Mayb wen science develops a pill 2 get shotta addiction an prevent the kik of drugs, we can get ova it..but it aint..not for a long time ne way... till then we havta discuss the alternative of state run legalisation an control....

Not sayin it wud b gr8..but am sayin it hasta b betta than we hav now...

the mage
Nov 30, 2007, 11:25 AM
here my fact v/s your facts...
AS I said be your own judge...

http://www.medicalmarijuanainformation.com/precautions/longtermfx.php


for the non link jumpers this site debunks the cancer crap.

Skater Boy
Nov 30, 2007, 11:32 AM
Don think society is reddy yet eitha hun.. but it shud b discussin it an seriously too.... how many more lives havta b ruined..how many more peeps havta die.. how much more dus the shitbags who supply and deal in drugs havta make by providin dangerous badly cut shite, spliced wiv dangerous shit before we reely begin 2 get 2 grips wiv the problem. Them bein banned aint workin ...more an more kids..an more an more peeps r gettin hooked an killin themselves cos they r illegal... illegality aint workin cept for the bastards who flood the streets wiv crap... time 2 seriously consider the alternative..don like it ne more than u dus prob Skater...scares me an hates the thot..but not so scared as not 2 know the drug prob is gonna get much much worse, the bad guys r gonna get much much richer, more an more lives will b ruined and deaths caused cos society jus cant c the alternative is a much much lesser evil than the 1 we have now.

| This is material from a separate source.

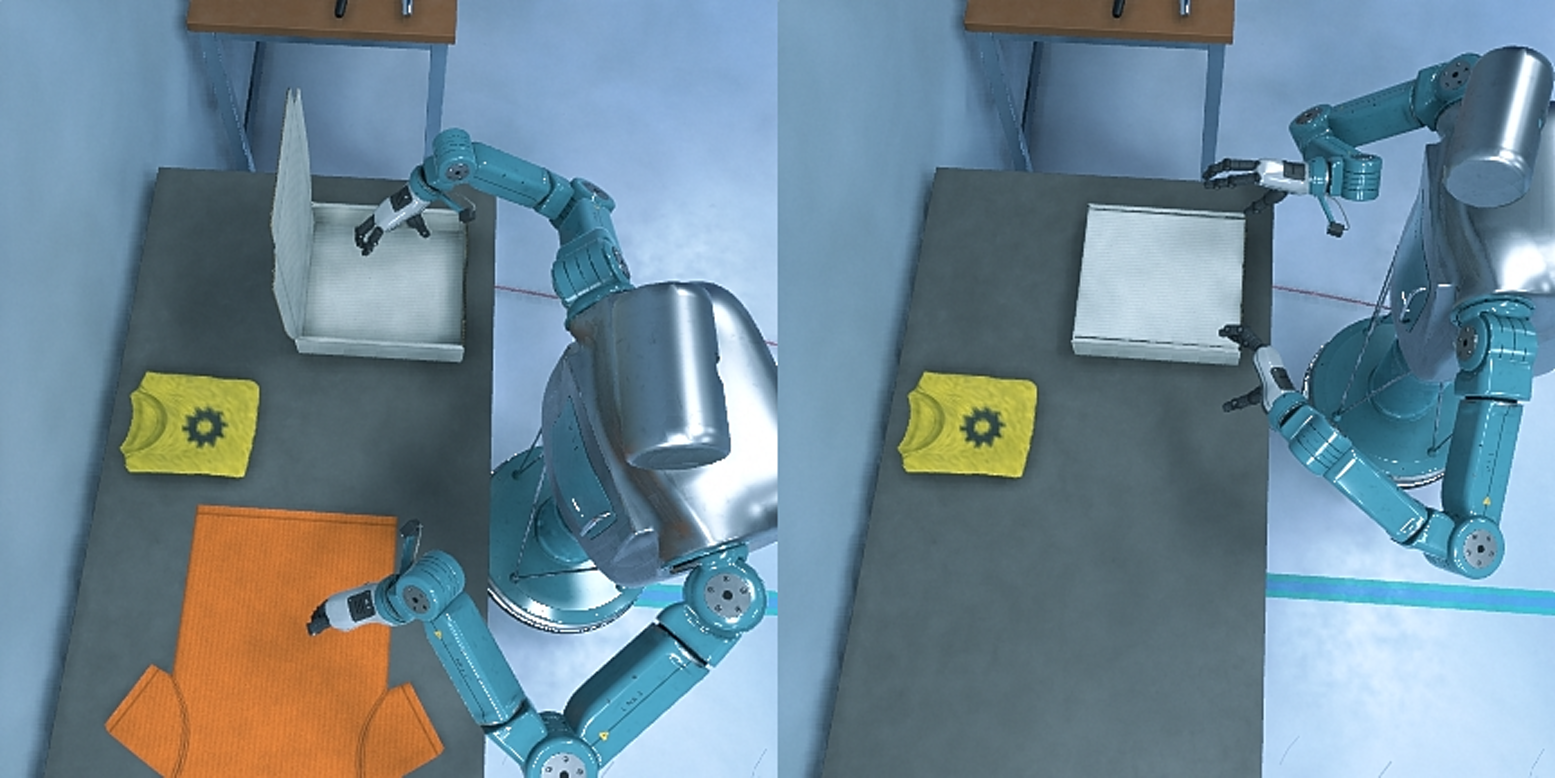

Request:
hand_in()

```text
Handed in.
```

Mayb wen science develops a pill 2 get shotta addiction an prevent the kik of drugs, we can get ova it..but it aint..not for a long time ne way... till then we havta discuss the alternative of state run legalisation an control....

Not sayin it wud b gr8..but am sayin it hasta b betta than we hav now...

Wow, a society where Crystal Meth and Freebase Crack are legal to buy over the counter at your local liquor store... That DOES sounds scary to me!

And IMO the main change would be that instead of the current drug-dealers making the money, it would be some fat old guy in a suit... just like the owners of the tobacco and alcohol industries do at present. tbh I'm not sure there's much difference between the two, other than that one is more strictly governed by regulations... so I suppose if it means tighter regulation, then there might be some hope for improvement.

darkeyes
Nov 30, 2007, 1:35 PM
Skater hun..thinkin as me dus ere is as hard in sum ways for me as ne 1 else..cos me has a personal interest ere.. jus me c's the crackheads on the strets an gets bothad by em..c's the misery its caused..an the bastards that ecourage it tootle round as if they own the world...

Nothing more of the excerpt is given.